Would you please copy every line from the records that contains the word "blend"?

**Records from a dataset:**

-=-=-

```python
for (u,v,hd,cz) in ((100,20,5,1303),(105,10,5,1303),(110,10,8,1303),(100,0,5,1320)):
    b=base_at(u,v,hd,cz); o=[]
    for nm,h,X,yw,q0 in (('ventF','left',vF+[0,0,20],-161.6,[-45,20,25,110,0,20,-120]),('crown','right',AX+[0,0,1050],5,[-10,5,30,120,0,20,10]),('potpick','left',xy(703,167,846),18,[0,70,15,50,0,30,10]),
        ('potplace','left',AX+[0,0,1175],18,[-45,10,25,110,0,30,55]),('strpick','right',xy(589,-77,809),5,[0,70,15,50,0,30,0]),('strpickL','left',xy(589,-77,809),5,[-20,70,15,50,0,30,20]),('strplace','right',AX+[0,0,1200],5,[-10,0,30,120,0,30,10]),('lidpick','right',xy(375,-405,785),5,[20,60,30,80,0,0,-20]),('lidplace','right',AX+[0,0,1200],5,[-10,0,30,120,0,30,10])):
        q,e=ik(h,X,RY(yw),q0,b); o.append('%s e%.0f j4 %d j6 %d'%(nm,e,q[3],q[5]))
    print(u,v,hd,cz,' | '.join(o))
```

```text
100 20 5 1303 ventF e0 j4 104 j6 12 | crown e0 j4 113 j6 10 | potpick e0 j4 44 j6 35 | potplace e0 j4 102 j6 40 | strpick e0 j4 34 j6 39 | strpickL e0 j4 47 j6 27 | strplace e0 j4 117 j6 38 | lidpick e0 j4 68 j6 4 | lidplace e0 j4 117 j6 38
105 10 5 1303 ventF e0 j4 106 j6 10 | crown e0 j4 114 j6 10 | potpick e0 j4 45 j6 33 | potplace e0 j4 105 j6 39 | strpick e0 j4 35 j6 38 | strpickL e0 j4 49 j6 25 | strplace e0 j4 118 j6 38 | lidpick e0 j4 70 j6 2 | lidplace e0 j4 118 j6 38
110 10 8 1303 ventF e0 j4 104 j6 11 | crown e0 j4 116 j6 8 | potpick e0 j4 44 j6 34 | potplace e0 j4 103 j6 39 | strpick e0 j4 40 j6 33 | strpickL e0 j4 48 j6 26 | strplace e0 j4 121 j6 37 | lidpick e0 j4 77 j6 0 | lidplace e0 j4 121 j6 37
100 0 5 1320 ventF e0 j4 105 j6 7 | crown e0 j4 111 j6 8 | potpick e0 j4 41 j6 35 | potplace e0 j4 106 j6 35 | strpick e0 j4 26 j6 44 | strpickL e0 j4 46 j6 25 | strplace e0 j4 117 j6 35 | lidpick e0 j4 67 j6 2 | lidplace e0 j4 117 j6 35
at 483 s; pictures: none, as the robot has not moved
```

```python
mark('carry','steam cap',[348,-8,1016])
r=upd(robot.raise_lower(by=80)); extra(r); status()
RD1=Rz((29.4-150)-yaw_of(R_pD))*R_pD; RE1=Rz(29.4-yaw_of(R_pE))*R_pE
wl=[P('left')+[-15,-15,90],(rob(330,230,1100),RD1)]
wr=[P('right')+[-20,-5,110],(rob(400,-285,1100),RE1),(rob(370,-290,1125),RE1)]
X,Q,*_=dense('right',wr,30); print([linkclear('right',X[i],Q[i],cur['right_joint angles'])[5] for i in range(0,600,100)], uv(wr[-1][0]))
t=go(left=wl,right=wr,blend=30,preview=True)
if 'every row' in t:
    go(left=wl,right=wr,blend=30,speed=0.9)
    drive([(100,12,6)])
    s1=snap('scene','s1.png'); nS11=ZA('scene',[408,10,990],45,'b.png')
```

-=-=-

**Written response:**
t=go(left=wl,right=wr,blend=30,preview=True)
    go(left=wl,right=wr,blend=30,speed=0.9)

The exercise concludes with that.